A Federação das Indústrias do Estado de Minas Gerais (FIEMG) avalia que a nova prorrogação do subsídio à gasolina anunciada pelo Governo Federal contribui para reduzir, no curto prazo, os impactos da elevação dos preços internacionais do petróleo sobre consumidores e empresas. No entanto, a entidade ressalta que a medida tem caráter emergencial e temporário, não solucionando os desafios estruturais relacionados à volatilidade do mercado de combustíveis e à exposição da economia brasileira às oscilações externas.

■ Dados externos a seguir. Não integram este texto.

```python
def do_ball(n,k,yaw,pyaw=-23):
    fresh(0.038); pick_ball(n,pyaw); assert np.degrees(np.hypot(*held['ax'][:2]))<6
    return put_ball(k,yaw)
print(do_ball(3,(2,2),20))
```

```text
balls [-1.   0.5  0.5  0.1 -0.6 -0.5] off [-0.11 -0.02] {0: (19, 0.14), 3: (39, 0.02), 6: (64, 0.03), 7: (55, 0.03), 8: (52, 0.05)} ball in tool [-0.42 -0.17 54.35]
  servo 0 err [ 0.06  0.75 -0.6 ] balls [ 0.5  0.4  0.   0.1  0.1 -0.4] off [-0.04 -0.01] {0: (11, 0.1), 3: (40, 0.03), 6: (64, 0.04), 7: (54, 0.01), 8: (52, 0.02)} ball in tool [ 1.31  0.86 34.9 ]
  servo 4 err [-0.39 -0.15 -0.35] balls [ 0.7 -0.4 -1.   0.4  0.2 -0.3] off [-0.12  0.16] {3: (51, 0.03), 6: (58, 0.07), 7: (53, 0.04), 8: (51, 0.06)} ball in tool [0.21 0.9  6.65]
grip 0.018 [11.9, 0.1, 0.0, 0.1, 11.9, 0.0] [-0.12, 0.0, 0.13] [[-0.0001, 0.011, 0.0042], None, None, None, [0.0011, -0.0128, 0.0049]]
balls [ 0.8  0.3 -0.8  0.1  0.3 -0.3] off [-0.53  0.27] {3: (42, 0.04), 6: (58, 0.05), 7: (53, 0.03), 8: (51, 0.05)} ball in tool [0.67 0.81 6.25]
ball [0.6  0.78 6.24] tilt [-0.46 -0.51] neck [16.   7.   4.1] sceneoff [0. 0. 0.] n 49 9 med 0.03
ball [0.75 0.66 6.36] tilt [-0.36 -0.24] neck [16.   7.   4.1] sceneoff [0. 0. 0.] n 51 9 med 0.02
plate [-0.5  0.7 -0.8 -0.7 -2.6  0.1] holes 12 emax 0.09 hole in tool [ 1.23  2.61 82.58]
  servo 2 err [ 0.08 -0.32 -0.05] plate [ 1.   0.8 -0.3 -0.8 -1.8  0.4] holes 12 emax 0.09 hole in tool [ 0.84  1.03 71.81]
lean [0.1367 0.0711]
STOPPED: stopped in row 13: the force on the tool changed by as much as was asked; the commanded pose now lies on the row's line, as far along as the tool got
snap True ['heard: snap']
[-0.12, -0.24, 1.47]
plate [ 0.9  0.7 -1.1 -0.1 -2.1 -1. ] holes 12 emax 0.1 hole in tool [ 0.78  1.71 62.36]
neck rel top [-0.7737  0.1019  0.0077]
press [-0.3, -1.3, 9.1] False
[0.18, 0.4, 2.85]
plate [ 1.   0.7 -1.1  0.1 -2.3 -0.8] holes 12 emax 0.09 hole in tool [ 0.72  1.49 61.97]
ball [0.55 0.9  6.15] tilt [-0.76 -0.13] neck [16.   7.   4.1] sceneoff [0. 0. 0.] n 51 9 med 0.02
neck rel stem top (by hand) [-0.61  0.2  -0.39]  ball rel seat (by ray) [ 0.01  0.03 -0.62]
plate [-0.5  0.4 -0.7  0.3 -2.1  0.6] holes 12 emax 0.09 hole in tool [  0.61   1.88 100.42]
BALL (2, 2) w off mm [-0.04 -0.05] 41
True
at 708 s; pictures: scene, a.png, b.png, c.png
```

A decisão mantém a continuidade da ação adotada para conter os efeitos da instabilidade internacional, em um cenário marcado por tensões geopolíticas no Oriente Médio e novas pressões sobre as cotações do petróleo. Para a FIEMG, iniciativas de curto prazo são importantes para reduzir impactos imediatos, mas devem ser acompanhadas de medidas que promovam maior previsibilidade, segurança energética e competitividade para o setor produtivo.
Para Juliana Gagliardi, coordenadora da Gerência de Economia da FIEMG, a manutenção temporária do subsídio ajuda a amenizar impactos imediatos, mas não elimina os desafios relacionados à dinâmica internacional do petróleo. “A prorrogação do subsídio contribui para reduzir, neste momento, os efeitos da alta das cotações internacionais sobre os custos de empresas e consumidores. No entanto, é importante avançar em medidas estruturantes que promovam maior estabilidade no mercado de combustíveis e ampliem a previsibilidade para a economia brasileira”, afirma.
A Federação ressalta que os combustíveis possuem impacto direto sobre a atividade industrial, influenciando custos logísticos, transporte de mercadorias e diferentes cadeias produtivas que utilizam derivados de petróleo como insumos. Nesse contexto, a estabilidade do mercado energético é fundamental para preservar a competitividade das empresas e o planejamento dos investimentos. Nesse sentido, estruturar reservas estratégicas e estabelecer uma política industrial que promova o aumento da capacidade de refino de petróleo nacionalmente pode contribuir para reduzir a vulnerabilidade econômica do Brasil a nova ordem global, mais fragmentada e sujeita a choques e tensões geopolíticas.
A FIEMG reforça ainda que o cenário internacional permanece como um ponto de atenção, especialmente diante das tensões geopolíticas e dos possíveis reflexos sobre inflação, custos operacionais e poder de compra da população. A entidade defende que medidas emergenciais sejam acompanhadas de ações de longo prazo capazes de fortalecer a segurança energética e a competitividade do país.